L’école dite de « la réussite pour tous » a mis en circulation des meutes de crétins sous-doués (qui en d’autres temps auraient au moins eu vaguement conscience de leur insuffisance, congénitale ou pas, d’ailleurs) à qui on a commis l’erreur de donner une confiance en soi absolument inébranlable, une sorte de foi en tungstène sur leur valeur intellectuelle et leur irremplaçabilité.
Je ne parle même pas des diplômes et cursus en monnaie de singe mais qui donnent tout de même une grande suffisance à ceux qui croient les avoir obtenus de haute lutte. Ils ne sont évidemment concernés par aucune forme de doute et comme les zombies plus ou moins radioactifs, il est difficile désormais de les anéantir, encore que je m’y emploie tous les jours avec un certain succès.
Il y a de l’ivresse dans ce travail infini pour repousser l’armée jamais vaincue des Lémuriens. Leur destruction par le Logos, si c’est encore possible, est pourtant nécessaire. La Bêtise arrogante et inculte n’a pas été humiliée à temps.
Chacun fut jugé sensationnel et détenteur d’une singularité remarquable, a priori. Il eût fallu leur représenter qu’il n’étaient rien. La sinistre « bienveillance » prônée par les pédagogistes (et relayée par la société et les médias : « Reste qui tu es », « tu es merveilleux, ne change rien » -atroce, cette dernière expression- « Quel bijou tu fais ! etc.) a donné une effrayante assurance à des gens qui finalement… n’eussent dû jamais en avoir.

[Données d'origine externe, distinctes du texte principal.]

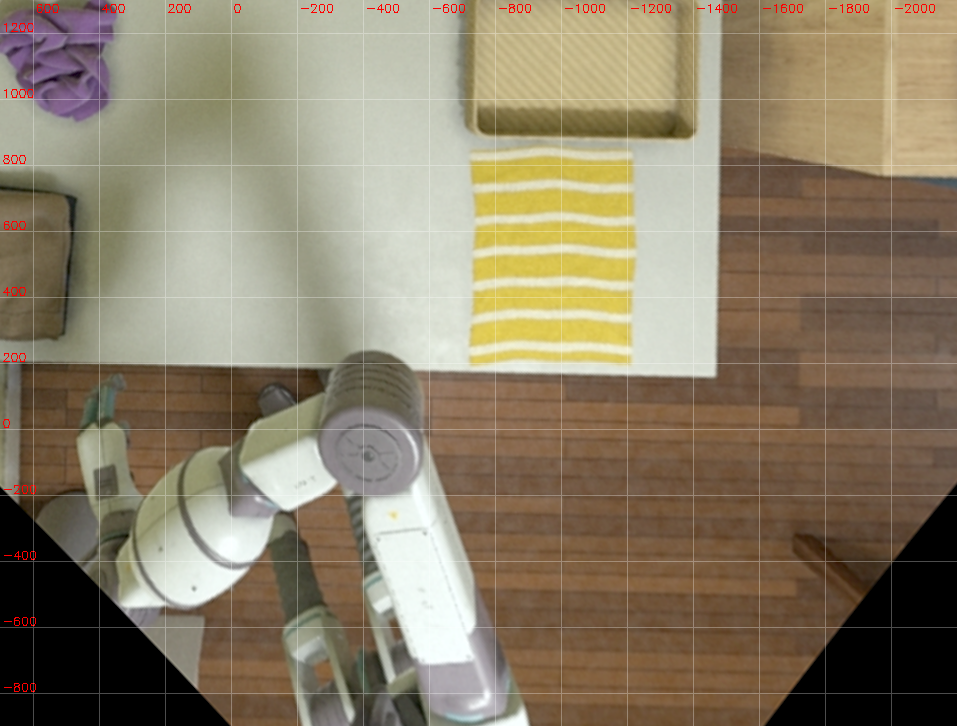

Il aurait fallu ne pas hésiter à leur faire honte, parfois. Car il est des cas où contrairement à ce qu’affirme Nietzsche, l’humanité consiste à ne pas épargner la honte à qui devrait être honteux.

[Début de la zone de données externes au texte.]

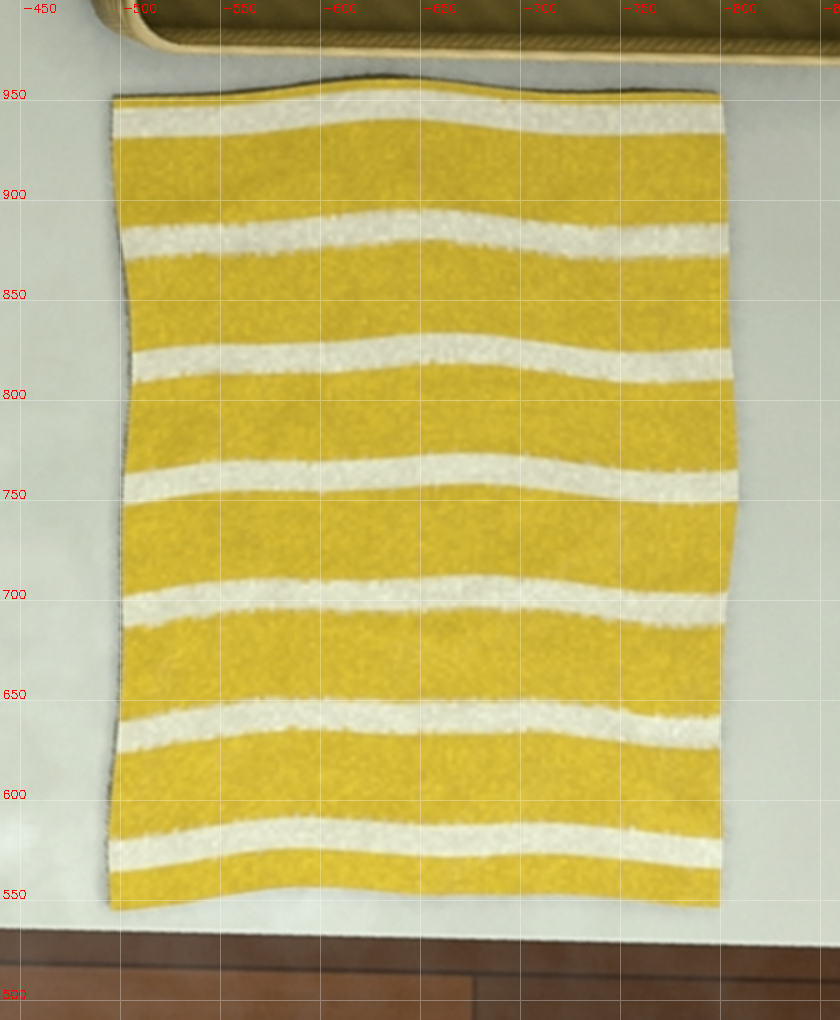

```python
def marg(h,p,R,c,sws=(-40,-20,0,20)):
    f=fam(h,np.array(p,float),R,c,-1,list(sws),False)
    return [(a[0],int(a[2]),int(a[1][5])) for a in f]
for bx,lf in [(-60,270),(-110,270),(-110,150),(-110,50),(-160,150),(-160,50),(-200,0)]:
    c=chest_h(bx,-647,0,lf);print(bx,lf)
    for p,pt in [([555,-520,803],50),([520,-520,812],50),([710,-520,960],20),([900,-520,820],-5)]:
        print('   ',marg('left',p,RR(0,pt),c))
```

Pour les plus minables d’entre eux, la stratégie qui consistait à se faire oublier ou à longer la muraille grise était pourtant, je le crois, celle qui était pour eux porteuse de la plus grande chance de survie dans ce bas monde et en tout cas au jour du Jugement.
On ne devient (vaguement) un homme qui peut parler un peu sans être immédiatement ridicule, qu’au terme d’une ascèse et d’un travail sur soi exceptionnels. Au commencement il y a le néant, et ce néant n’appelle à aucune prosternation.
Nous combattons, nous, tous les jours, notre néant et si nous demeurons ridicules, du moins nous le savons.